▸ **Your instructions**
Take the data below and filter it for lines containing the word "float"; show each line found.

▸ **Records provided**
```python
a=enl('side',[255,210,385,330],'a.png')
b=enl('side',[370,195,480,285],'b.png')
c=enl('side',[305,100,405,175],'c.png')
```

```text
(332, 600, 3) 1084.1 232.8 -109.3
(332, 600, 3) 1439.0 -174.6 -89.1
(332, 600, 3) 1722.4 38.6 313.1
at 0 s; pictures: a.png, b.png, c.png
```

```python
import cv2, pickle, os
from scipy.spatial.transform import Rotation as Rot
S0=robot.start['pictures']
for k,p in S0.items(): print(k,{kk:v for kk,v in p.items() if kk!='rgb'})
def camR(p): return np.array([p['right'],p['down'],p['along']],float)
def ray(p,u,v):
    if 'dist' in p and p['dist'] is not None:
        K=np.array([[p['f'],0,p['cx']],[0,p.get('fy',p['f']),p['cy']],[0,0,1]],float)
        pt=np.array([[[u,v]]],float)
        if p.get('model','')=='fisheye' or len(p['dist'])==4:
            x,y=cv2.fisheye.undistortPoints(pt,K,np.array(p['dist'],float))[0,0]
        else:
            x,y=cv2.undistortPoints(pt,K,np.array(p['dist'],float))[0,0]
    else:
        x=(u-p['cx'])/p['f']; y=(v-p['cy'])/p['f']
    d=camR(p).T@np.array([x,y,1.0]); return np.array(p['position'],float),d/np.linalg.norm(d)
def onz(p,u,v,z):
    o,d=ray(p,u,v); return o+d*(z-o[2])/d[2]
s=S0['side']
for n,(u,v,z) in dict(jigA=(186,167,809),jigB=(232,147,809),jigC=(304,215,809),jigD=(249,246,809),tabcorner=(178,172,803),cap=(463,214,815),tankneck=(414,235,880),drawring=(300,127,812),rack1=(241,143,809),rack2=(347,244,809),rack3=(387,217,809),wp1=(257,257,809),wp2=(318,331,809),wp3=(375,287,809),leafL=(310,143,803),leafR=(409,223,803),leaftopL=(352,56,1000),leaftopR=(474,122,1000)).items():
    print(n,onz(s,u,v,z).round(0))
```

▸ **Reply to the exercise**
def camR(p): return np.array([p['right'],p['down'],p['along']],float)
        K=np.array([[p['f'],0,p['cx']],[0,p.get('fy',p['f']),p['cy']],[0,0,1]],float)
        pt=np.array([[[u,v]]],float)
            x,y=cv2.fisheye.undistortPoints(pt,K,np.array(p['dist'],float))[0,0]
            x,y=cv2.undistortPoints(pt,K,np.array(p['dist'],float))[0,0]
    d=camR(p).T@np.array([x,y,1.0]); return np.array(p['position'],float),d/np.linalg.norm(d)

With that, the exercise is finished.